Seeing how successful our labor solidarity fund was upon launch, we think a fundraising drive to provide stipends for leaders could quickly raise the requisite funds. Members want to see socialist labor organizing work expanded. Such a step will be necessary to raise our labor work to the scale of our electoral work.


We Need Broad and Deep Organizing to Go the Distance

The fight for democratic socialism will be a long one. We will need to bring millions more workers into our movement through the breadth of electoral campaigns and the immense opportunity they provide for propagandizing about our cause. We will also need to pass non-reformist legislative reforms to demonstrate our program in practice and increase workers’ capacity for future struggles. At the same time, we need to be organizing far more in the labor movement as DSA, both to build DSA’s base among the most organized and structurally powerful workers and to help revitalize the union movement itself. Such deep organizing will be crucial in transforming DSA into a more powerful, multiracial, working-class-rooted organization that can go the distance. Many recognize DSA’s great electoral successes, and our momentum there shows no signs of slowing. But our labor organizing also has proven models, which could achieve far more if they were better resourced. DSA should double down on labor organizing and make the organizational and financial changes that such a commitment requires.

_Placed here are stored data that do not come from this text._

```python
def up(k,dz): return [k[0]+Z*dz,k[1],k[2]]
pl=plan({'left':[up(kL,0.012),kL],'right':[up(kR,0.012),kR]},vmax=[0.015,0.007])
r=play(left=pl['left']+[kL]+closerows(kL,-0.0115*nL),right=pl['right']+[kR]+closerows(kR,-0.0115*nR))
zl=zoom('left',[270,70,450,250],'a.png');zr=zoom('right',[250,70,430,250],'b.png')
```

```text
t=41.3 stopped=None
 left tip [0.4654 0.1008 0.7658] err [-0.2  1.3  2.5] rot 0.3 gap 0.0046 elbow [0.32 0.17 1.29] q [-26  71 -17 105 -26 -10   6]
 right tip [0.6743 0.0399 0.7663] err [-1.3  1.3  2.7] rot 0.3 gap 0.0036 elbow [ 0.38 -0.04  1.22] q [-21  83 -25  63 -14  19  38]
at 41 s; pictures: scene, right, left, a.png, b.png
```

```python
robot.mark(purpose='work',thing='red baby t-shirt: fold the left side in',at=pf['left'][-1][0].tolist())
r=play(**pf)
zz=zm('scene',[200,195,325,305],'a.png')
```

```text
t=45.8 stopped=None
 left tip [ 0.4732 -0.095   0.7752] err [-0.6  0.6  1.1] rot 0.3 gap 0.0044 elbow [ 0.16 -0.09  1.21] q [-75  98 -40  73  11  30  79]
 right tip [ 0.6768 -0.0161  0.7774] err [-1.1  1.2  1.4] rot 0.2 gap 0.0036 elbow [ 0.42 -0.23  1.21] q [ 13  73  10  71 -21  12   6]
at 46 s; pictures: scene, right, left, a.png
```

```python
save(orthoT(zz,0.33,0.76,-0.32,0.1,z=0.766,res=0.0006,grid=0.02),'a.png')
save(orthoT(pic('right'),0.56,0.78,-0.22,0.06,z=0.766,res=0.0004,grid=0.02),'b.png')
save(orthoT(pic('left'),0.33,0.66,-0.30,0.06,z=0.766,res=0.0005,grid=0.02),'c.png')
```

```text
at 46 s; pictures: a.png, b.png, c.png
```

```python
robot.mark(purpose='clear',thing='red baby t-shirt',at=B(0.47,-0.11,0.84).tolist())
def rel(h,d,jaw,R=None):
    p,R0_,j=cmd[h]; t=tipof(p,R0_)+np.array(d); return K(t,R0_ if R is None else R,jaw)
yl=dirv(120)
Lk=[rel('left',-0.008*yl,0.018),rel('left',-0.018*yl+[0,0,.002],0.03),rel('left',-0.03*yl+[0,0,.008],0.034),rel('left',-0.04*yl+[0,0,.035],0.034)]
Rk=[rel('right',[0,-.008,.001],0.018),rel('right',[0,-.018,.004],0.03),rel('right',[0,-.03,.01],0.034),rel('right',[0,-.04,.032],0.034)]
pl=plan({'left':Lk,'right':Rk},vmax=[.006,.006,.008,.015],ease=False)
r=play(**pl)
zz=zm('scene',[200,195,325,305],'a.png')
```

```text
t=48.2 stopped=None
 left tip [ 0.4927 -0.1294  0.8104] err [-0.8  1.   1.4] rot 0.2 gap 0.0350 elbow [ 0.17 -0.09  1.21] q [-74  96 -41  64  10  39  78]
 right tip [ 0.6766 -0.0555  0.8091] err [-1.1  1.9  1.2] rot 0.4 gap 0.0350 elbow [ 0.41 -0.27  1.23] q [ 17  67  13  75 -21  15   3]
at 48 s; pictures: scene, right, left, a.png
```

Heather Hillenbrand is a cook in Akron Public Schools, a shop steward and bargaining team member for the Child Nutrition Bargaining Unit, and represents Akron, Ohio members on the Executive Board of SEIU Local 1. She is a co-chair of the DSA National Labor Commission.

Elliot Lewis is a UPS Driver, Teamsters Local 804 Alternate Shop Steward, and part-time Teamsters Organizer. He just finished a term as a NLC representative, and is a co-chair of NYC-DSA’s Union Power Campaign.

Honda Wang is a clerical worker for the City of New York and a rank-and-file member of AFSCME DC37. He currently sits on the Steering Committee of the DSA National Labor Commission and on the organizing committee of NYC-DSA’s Union Power Campaign.